Why does a filter slide? Implement convolution as a mathematical operation. Build ResNet-style skip connections. Ask: when we train an image classifier on biased data, what exactly does the convolutional filter learn? This isn't abstract — it's the coded gaze.

Project → CNN image classifier. Measure accuracy by demographic subgroup.
  • Convolution as dot product
  • Pooling layers
  • ResNet and skip connections
  • Transfer learning
  • Feature map visualization
4
Weeks 10–12
Sequence Models

Language has order. Implement RNNs and LSTMs. Understand why they struggle with long-range dependencies. When we train a language model on community text, what patterns does it amplify? Sequence models encode the statistics of whoever wrote the training data.

Project → LSTM sentiment classifier on local news. Analyze whose sentiment is captured.
  • RNN unrolling through time
  • LSTM gates
  • Word embeddings
  • Long-range dependency problem
  • Bias in language models
5
Weeks 13–15
Transformers & Attention

Attention is all you need — but what does attention mean? Implement single-head self-attention from scratch. Understand the architecture of GPT and BERT. Probe a small LLM to understand what it has and has not learned about your community.

Project → Implement attention from scratch. Fine-tune a small LLM on community text.
  • Query, key, value
  • Scaled dot-product attention
  • Positional encoding
  • GPT vs BERT architectures
  • Fine-tuning and RLHF
6
Weeks 16–18
Capstone: Build or Audit

Two paths. Build: design and deploy a deep learning system addressing a real community need you identified — with full documentation and a harm analysis. Audit: conduct a deep technical and ethical audit of an existing deployed DL system, including a reproducibility study.
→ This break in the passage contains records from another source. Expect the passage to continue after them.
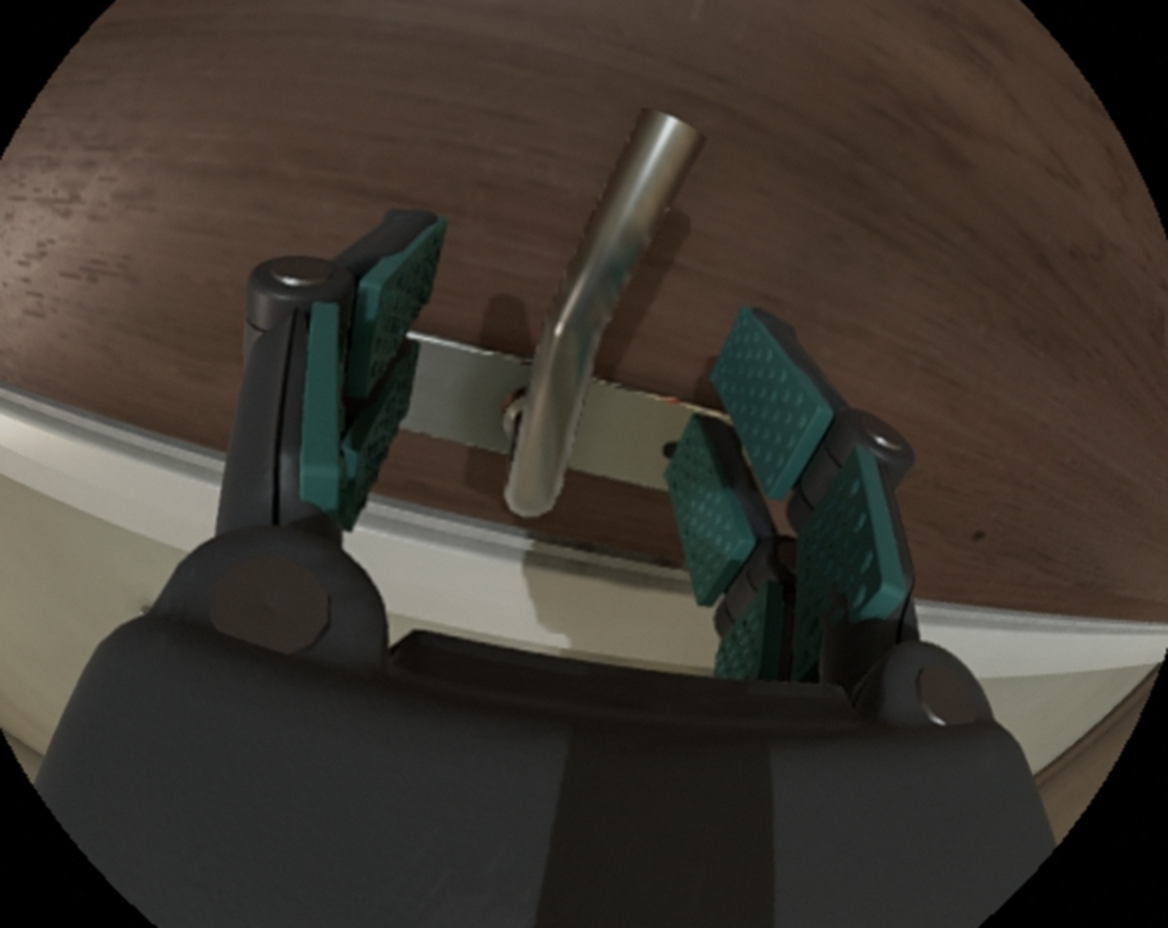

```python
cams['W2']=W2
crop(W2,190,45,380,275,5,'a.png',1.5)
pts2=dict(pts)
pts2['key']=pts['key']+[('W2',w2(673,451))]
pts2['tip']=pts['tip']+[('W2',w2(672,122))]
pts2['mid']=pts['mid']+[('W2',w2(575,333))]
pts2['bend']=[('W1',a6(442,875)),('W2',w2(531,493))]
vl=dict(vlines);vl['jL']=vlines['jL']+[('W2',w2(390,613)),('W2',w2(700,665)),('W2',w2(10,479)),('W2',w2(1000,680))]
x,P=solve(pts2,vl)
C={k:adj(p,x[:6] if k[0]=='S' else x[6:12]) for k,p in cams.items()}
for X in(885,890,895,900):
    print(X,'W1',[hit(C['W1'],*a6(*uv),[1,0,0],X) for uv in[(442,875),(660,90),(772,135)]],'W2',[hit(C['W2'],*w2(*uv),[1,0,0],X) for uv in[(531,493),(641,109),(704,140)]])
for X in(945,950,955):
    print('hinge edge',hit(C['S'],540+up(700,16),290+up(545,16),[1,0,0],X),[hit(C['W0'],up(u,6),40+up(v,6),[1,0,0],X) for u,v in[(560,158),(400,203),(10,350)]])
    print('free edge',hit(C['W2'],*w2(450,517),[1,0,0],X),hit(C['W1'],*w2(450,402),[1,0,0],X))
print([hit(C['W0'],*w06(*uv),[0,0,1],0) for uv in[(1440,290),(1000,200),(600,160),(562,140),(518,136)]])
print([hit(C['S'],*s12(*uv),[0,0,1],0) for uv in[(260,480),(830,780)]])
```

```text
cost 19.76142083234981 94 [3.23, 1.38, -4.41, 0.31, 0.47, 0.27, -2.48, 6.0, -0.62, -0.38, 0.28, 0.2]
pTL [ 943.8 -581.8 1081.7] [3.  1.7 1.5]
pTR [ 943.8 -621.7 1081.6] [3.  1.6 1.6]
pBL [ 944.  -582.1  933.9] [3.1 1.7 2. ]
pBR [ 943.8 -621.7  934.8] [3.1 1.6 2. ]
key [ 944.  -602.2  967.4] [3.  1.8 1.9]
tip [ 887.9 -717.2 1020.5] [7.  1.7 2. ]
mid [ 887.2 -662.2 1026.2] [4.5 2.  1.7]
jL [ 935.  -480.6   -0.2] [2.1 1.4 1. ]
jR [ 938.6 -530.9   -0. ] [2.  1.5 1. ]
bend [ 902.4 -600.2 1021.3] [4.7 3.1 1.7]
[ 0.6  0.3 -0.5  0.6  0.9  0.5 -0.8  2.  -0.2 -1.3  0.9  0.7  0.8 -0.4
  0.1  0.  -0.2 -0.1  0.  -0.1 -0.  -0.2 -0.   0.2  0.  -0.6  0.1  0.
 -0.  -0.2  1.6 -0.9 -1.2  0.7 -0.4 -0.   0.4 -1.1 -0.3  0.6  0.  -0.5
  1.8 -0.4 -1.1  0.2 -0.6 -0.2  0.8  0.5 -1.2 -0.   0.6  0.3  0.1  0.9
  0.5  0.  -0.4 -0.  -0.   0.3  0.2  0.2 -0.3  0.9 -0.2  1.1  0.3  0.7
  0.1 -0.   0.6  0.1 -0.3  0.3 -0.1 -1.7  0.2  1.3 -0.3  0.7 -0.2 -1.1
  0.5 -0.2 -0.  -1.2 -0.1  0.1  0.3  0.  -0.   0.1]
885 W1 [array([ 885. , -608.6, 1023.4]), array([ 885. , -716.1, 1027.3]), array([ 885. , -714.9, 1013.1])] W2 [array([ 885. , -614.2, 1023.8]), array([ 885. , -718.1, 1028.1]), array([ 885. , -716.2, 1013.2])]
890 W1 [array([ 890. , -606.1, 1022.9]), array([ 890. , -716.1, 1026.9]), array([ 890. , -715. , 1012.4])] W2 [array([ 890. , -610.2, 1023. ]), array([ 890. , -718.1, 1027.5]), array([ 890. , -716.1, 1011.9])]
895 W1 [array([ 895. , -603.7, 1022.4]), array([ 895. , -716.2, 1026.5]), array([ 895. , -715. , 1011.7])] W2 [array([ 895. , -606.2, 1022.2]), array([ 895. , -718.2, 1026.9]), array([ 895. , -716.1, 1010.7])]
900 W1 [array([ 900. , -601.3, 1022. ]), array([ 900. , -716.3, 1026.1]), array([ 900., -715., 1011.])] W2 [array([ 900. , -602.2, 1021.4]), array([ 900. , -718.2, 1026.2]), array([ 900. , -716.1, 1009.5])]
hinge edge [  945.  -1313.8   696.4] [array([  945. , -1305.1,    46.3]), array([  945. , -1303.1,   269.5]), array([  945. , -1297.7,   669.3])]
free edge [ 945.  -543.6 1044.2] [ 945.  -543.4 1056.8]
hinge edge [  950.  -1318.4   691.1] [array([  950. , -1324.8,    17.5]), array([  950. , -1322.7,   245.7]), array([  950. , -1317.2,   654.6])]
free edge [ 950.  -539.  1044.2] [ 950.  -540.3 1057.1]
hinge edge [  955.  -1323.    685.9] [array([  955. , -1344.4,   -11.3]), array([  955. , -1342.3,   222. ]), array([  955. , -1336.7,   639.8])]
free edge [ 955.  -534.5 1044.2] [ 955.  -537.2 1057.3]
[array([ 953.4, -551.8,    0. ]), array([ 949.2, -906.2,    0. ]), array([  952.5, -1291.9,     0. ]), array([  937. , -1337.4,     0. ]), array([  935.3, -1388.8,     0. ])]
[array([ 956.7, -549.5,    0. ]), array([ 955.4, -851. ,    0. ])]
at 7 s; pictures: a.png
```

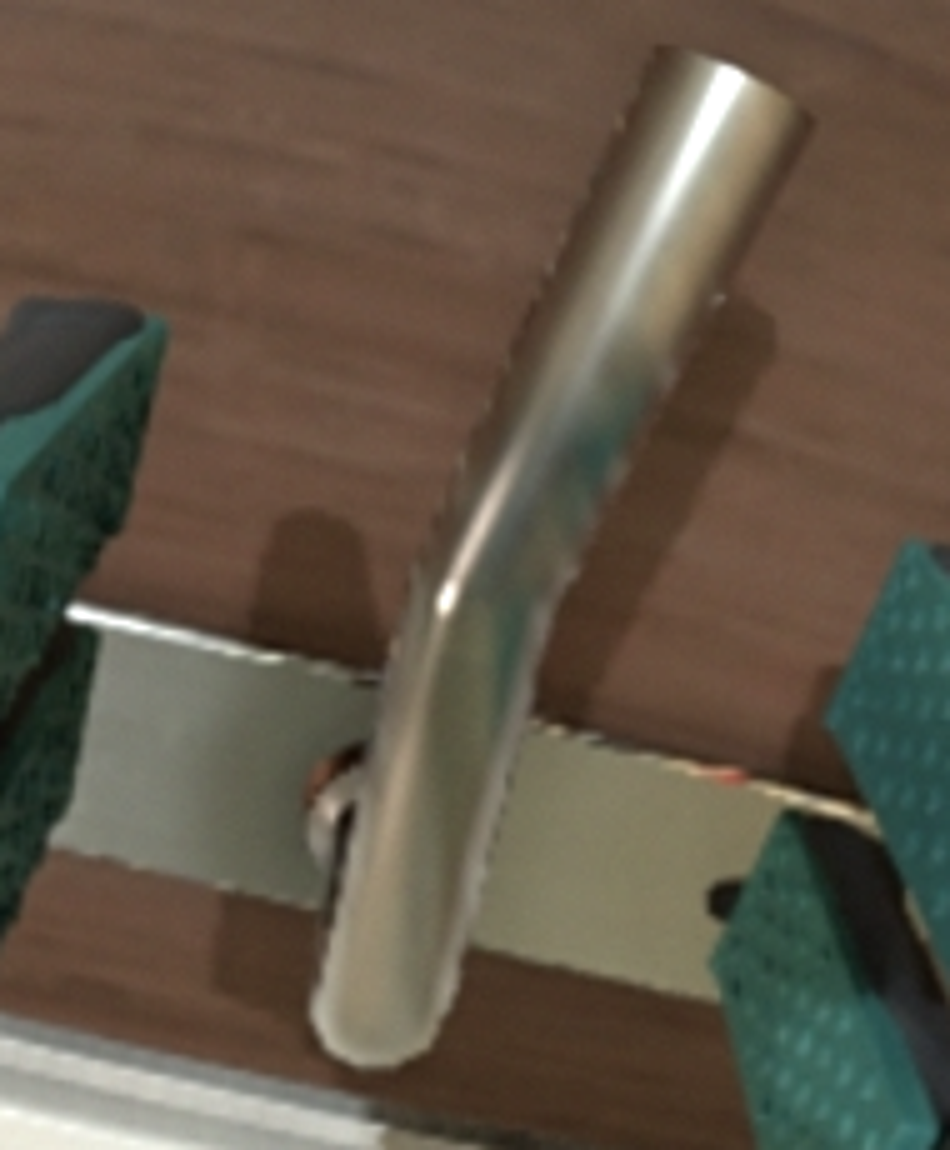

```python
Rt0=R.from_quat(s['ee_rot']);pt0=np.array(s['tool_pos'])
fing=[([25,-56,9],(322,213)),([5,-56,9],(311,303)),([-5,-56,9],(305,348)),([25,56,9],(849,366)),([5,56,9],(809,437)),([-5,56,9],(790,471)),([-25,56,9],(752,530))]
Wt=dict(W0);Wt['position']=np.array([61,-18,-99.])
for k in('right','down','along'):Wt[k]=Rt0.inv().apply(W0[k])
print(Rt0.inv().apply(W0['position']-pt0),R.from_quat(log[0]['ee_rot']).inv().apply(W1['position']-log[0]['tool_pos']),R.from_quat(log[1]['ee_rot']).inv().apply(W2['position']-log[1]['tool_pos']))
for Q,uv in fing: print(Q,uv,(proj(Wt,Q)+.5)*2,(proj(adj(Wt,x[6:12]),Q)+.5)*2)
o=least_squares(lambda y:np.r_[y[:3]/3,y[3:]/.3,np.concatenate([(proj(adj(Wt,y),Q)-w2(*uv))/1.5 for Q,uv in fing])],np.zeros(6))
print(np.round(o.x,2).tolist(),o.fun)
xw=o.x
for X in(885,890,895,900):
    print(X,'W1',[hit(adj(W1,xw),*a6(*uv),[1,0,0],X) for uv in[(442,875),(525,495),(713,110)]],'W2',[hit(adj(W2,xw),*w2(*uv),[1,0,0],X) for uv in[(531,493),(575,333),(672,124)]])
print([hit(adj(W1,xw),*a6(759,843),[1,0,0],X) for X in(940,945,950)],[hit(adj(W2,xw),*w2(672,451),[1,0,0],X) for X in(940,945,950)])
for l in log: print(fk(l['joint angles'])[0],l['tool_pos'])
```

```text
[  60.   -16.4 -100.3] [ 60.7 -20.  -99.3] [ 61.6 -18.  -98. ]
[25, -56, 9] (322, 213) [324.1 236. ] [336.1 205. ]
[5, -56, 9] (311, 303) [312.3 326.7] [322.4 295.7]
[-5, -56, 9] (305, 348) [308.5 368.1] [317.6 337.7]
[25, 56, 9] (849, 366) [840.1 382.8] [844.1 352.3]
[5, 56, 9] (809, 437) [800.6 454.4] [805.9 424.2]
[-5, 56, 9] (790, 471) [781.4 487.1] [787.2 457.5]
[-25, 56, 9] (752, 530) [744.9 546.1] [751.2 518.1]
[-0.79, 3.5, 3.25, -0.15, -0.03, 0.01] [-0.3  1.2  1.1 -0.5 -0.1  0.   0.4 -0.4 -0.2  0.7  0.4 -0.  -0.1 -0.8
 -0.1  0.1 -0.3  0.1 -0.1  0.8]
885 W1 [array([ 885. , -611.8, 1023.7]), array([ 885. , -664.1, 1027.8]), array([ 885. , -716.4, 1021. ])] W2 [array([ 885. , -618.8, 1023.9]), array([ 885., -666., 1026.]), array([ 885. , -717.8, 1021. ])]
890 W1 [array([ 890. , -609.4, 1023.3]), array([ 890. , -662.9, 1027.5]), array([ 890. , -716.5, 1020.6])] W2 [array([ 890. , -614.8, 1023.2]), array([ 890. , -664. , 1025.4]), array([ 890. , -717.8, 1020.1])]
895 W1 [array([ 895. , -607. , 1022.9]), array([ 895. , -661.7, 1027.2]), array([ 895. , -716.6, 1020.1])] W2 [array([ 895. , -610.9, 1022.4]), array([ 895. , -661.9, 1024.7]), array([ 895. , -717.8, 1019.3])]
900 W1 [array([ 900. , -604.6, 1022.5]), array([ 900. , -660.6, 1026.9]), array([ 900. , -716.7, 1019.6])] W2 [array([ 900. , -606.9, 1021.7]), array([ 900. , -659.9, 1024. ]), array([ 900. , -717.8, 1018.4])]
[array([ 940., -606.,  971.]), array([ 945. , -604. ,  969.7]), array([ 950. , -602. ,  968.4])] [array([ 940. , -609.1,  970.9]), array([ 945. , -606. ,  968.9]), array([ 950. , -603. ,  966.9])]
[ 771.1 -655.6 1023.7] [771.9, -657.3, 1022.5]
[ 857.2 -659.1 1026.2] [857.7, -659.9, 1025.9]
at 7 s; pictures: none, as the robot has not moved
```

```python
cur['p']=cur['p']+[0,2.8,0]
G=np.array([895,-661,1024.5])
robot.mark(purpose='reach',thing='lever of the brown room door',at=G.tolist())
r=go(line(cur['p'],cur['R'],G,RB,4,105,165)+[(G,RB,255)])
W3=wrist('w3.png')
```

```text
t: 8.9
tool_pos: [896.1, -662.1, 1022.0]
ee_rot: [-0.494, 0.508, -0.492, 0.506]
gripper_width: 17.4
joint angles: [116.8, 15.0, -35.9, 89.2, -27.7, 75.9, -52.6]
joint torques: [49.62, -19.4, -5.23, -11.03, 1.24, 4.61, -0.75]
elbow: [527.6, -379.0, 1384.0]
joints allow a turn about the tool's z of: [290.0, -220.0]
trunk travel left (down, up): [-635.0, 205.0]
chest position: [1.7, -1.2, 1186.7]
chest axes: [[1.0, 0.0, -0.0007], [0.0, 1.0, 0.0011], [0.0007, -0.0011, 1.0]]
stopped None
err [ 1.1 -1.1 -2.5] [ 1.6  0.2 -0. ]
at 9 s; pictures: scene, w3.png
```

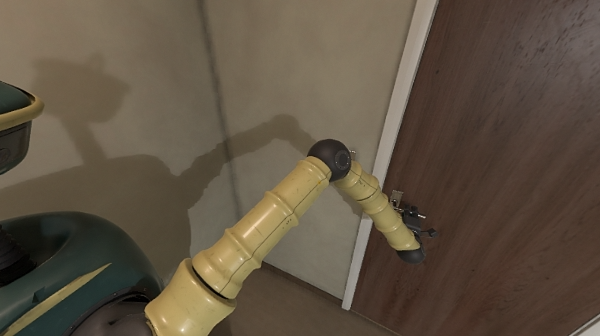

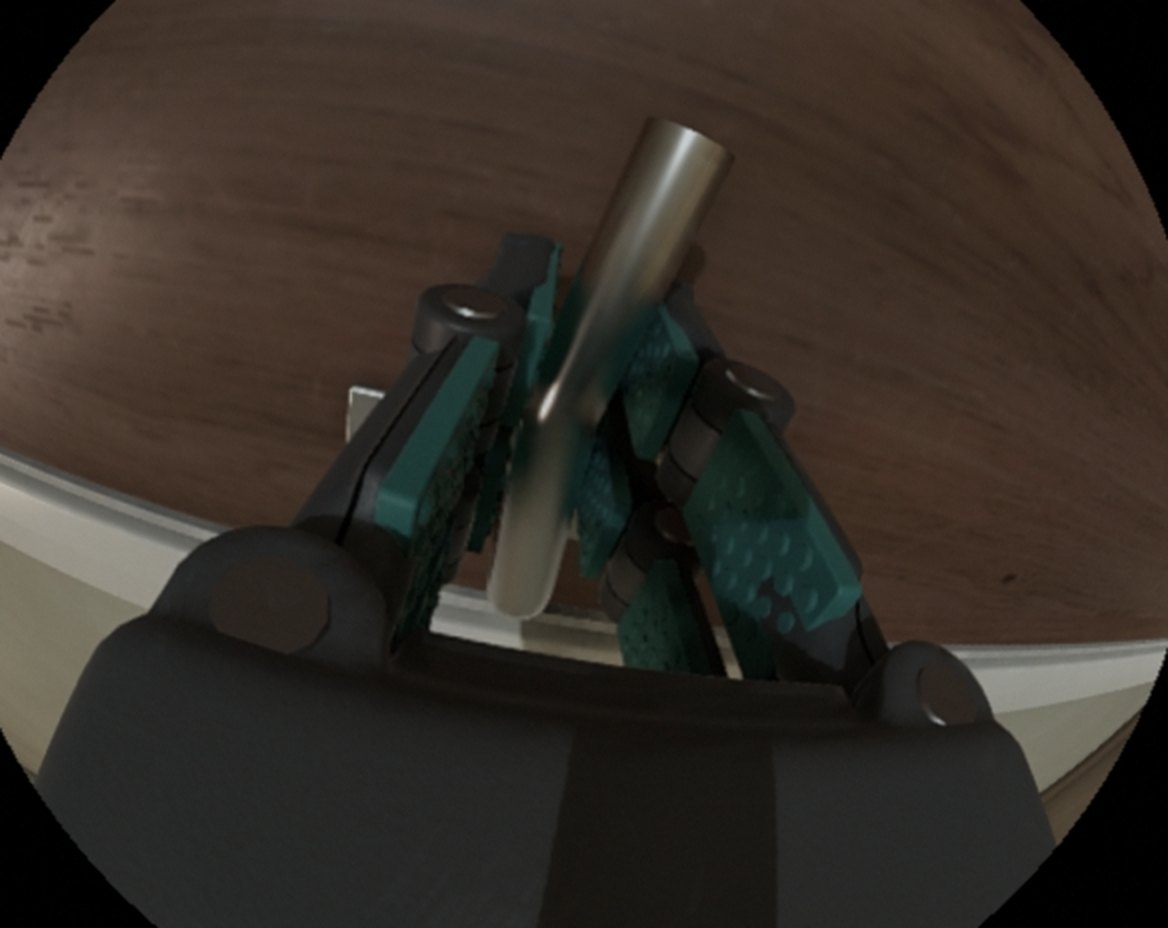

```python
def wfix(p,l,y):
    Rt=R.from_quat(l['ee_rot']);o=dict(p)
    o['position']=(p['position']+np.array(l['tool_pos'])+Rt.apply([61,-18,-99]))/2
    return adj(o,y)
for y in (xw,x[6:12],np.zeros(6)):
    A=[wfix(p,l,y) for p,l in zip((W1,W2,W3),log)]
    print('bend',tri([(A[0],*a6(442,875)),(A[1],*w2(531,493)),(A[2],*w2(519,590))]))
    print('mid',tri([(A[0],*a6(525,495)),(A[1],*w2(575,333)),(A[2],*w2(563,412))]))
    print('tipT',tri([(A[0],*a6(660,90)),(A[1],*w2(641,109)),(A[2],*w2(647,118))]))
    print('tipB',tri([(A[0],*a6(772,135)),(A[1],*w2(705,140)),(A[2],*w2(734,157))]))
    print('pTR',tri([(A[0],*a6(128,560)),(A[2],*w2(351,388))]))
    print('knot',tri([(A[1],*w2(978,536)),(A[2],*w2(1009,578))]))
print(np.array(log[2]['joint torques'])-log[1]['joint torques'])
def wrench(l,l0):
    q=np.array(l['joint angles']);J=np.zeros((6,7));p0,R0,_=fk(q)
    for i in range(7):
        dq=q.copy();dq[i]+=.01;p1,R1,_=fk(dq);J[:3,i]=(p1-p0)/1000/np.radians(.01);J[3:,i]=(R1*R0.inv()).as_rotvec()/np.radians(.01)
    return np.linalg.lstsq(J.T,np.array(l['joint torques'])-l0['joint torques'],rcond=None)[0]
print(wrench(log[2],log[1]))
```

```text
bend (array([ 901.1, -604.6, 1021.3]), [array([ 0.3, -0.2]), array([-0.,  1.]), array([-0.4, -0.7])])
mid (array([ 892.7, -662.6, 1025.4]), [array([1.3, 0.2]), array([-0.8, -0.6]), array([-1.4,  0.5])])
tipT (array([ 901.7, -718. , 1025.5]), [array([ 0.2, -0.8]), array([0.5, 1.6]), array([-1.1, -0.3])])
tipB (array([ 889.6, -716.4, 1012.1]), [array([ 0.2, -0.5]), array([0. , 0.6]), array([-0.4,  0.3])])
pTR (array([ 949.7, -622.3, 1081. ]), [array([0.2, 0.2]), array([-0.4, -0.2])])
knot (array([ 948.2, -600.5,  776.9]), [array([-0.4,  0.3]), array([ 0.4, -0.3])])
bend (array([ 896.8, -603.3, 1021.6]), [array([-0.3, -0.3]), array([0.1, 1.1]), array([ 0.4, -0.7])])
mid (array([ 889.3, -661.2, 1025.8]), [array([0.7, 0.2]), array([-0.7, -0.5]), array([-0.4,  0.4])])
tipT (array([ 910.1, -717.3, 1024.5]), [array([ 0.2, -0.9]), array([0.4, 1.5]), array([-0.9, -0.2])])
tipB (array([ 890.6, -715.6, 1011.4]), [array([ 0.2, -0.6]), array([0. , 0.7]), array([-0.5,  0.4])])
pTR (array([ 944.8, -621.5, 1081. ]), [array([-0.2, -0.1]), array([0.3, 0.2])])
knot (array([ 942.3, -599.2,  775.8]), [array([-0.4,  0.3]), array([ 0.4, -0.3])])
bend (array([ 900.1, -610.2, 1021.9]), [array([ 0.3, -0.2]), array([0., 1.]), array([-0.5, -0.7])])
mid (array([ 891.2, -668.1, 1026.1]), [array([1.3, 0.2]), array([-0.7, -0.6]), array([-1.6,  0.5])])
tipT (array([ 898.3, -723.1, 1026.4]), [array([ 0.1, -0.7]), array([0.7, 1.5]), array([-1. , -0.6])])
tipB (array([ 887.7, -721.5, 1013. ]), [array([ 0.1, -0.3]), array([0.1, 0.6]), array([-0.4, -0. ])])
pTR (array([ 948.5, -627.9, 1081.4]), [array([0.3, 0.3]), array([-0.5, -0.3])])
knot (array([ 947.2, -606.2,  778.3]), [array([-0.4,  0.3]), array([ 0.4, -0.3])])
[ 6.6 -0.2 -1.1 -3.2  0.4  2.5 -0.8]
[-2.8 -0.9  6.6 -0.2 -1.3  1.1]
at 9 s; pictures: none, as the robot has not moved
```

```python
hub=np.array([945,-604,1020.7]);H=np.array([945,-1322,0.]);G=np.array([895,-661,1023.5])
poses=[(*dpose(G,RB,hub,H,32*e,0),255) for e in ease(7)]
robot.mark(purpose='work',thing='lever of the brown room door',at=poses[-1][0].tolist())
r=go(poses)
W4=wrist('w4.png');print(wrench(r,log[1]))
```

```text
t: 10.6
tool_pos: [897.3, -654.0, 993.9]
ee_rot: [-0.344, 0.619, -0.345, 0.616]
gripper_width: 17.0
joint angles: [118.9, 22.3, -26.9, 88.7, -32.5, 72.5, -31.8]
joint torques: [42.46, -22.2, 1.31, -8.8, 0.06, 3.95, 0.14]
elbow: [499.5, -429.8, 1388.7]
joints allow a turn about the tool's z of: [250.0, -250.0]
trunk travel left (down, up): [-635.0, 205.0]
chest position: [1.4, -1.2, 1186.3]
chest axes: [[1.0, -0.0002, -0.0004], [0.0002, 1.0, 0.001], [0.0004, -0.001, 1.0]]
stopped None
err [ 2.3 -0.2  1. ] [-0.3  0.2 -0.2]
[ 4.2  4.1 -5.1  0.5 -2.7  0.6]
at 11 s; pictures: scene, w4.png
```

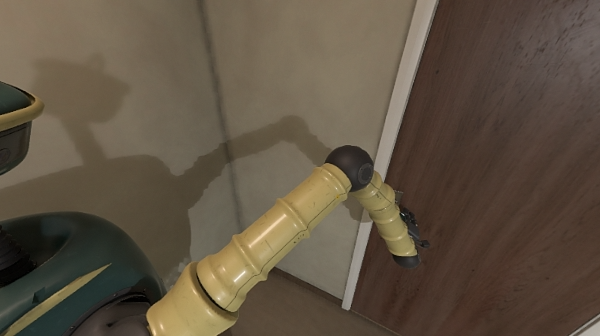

Project → Community DL application or deep audit report. Public exhibition.
  • Deployment and MLOps basics
  • Model cards and datasheets
  • Reproducibility standards
  • Community consent
  • Public exhibition
"You will not call model.fit() until you have written fit() yourself. Understanding precedes convenience — always."
Course Philosophy · Ko, Ng, Buolamwini, Anderson
⚙️
Implement Before ImportingEvery architecture is implemented from scratch before any library version is used. You will know what conv2d does because you wrote it.
🔭
Interpret Every LayerYou will visualize what every layer in every network has learned. Black boxes are not acceptable. Explainability is engineering, not ethics theater.
⚖️
Audit Before DeploymentEvery model you build includes a mandatory bias and harm analysis. Model cards are not optional. Harm documentation is part of the grade.
🏘️
Real StakesEvery dataset comes from real communities. The capstone must address a real problem. You are building systems that will touch real lives.

Intellectual Lineage

Who we're learning from.

Andrew Ng
Deep Learning Spec

The five-course specialization whose conceptual depth and visual clarity we build on and condense. Module 5 directly references his attention mechanism explanations.

Andrej Karpathy
micrograd · makemore

The best from-scratch implementation tutorials in existence. Our Track III backpropagation project is inspired by his micrograd series.

Joy Buolamwini
Algorithmic Justice League

The coded gaze. Module 3's bias analysis project is built around her Gender Shades methodology applied to locally-relevant datasets.

Timnit Gebru
DAIR Institute

Datasheets for datasets. Stochastic parrots. Critical analysis of scale in language models. Core reading for Module 5.

Yoshua Bengio
Deep Learning Text

The canonical Deep Learning textbook (free online). Mathematical depth for Track III. The source for RNN and attention derivations.

Amy J. Ko
UW CS Education

Read before write. Student agency. The pedagogical framework behind the three-track structure and portfolio assessment system.

Emily Bender
Stochastic Parrots

On the dangers of stochastic parrots. What language models do and do not understand. Essential for Module 5's critical framing.

Jeff Anderson
Ungrading

Portfolio over exams. Deep learning over performance. The two-minute rule. Assessment philosophy that runs throughout.